Die Geschichten sind durch dieses allgegenwärtige Gefühl der Bewegung verbunden - Kommen, Gehen, Transformieren, Zurückkehren, Auftauchen. Sie existieren in völlig verschiedenen Welten, aber wie der Erzähler in einer Geschichte verrät: „Ich denke gern, dass es im Leben verborgene Zusammenhänge gibt. Aus unbekannten Gründen kann jede Handlung mit einer anderen Handlung in Verbindung gebracht werden. “Ähnlich wie bei Sagasti ist es eine der zentralen Aufgaben von Consiglio, diese verborgenen Zusammenhänge sorgfältig zu beleuchten.

Die beiden argentinischen Autoren enthüllen jedoch nicht nur Zusammenhänge, sondern beschäftigen sich mit etwas weitaus Komplexerem: der Wahrheit. In Sagastis Fireflies wird Wahrheit als etwas beschrieben, wonach wir uns sehnen, etwas, das der Kunst Leben einhaucht, das gänzlich unerreichbar ist. In Consiglio´s Southherly sehen wir jedoch ein Flackern der Wahrheit in Form eines reinen Ausdrucks. In "Die Nacht zuvor" wird uns gesagt, dass die Frau "glaubt, ihre Stimme weiß etwas, von dem sie selbst nichts weiß", als ob der Ausdruck selbst die Wahrheit reiner atmet als ihre Worte. Während Consiglio in der letzten Geschichte "The Terrace" ähnlich schreibt: "Und an diesem Mittag schwang der metallische Klang seiner Stimme mit dem unwiderlegbaren Gewicht der Wahrheit mit."
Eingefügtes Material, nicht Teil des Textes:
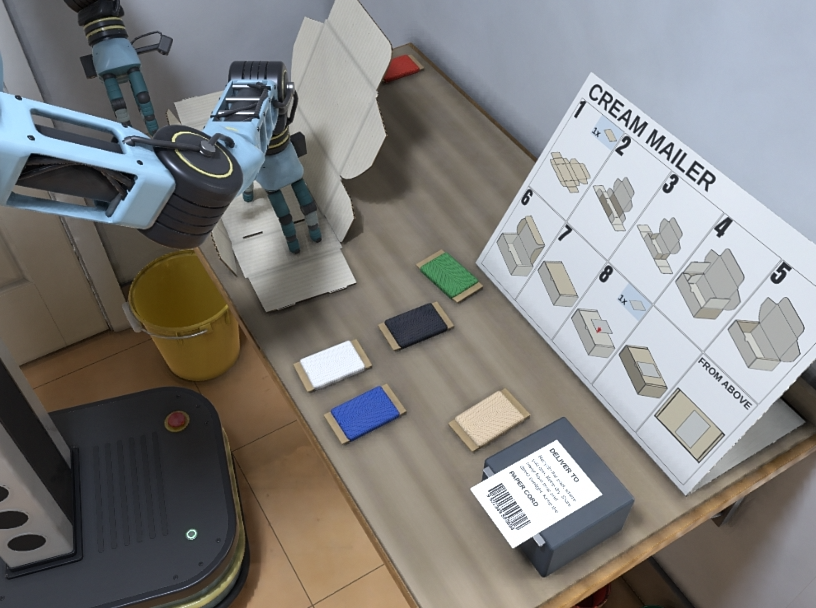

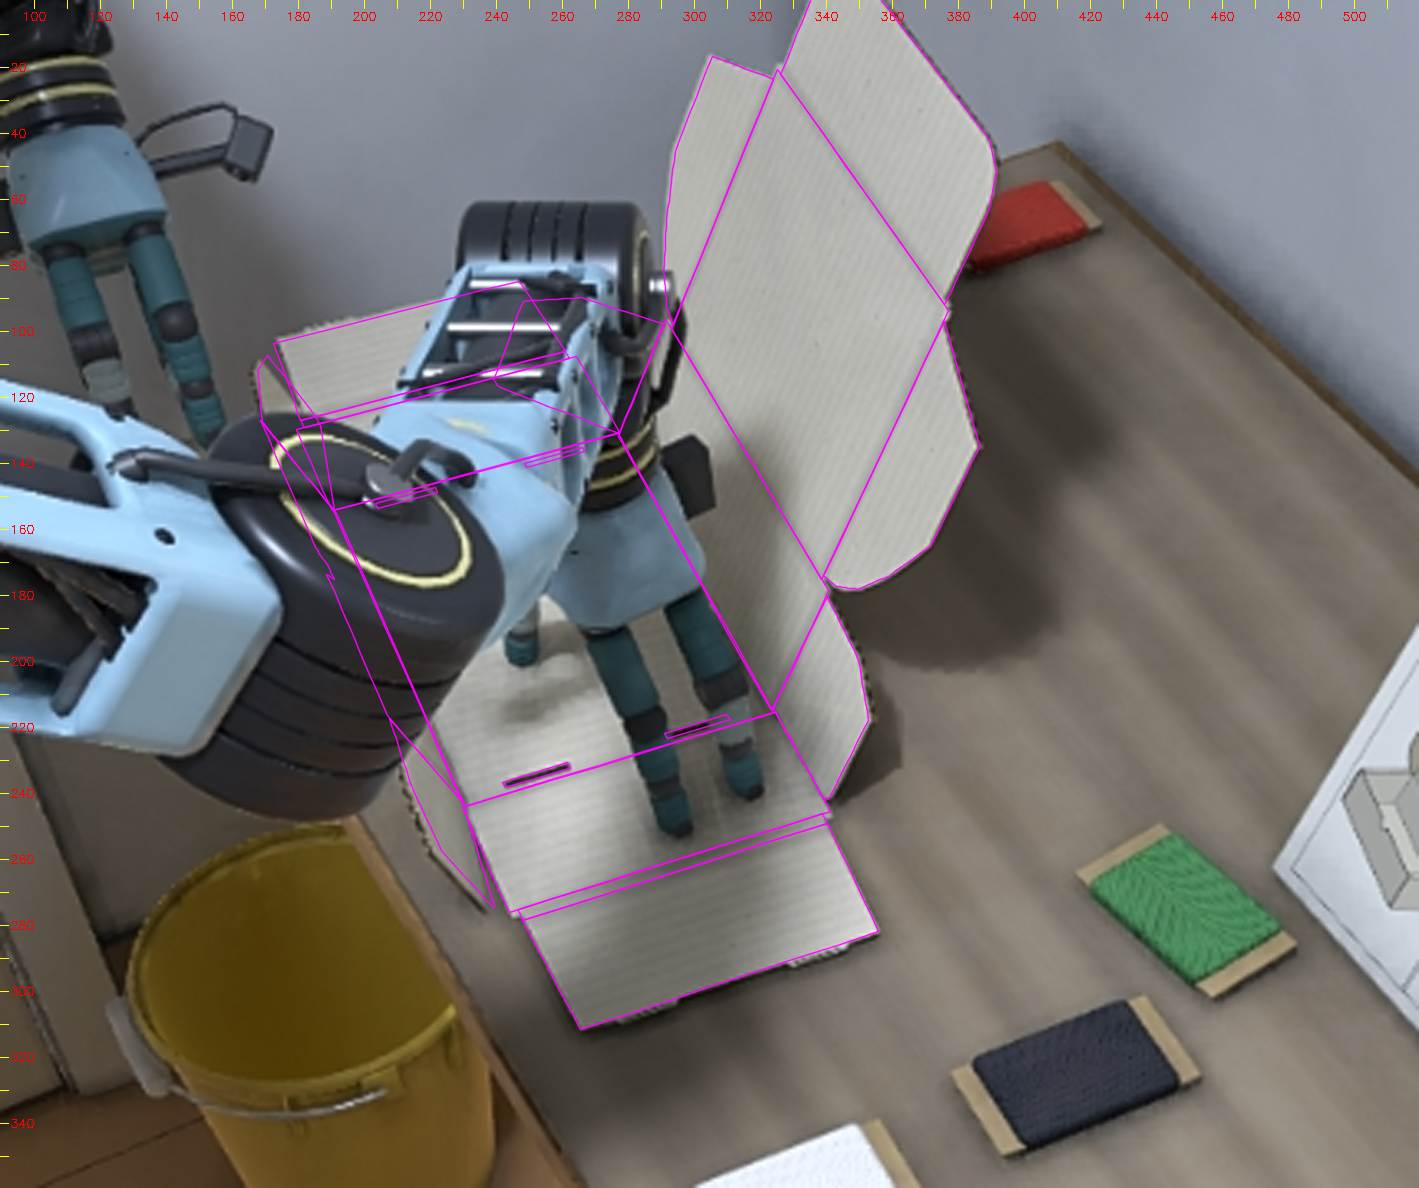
Könnten wir Sagastis Behauptung, Kunst sei ohne jeden Zweifel die Antwort, eine Nuance hinzufügen und Kunst durch Ausdruck ersetzen? Ist es der Ausdruck und seine ständige Weiterentwicklung, die die perfekte Lösung für die unerkennbare Frage darstellt? In beiden Fällen setzen sich Jorge Consiglio und Luis Sagasti hervorragend mit dieser Idee auseinander, mit einer Frische und Nachdenklichkeit, die die Menschheit ein Stückchen weiter auf dem endlosen Wollknäuel treibt.

Ursprünglich bei theculturetrip.com veröffentlicht.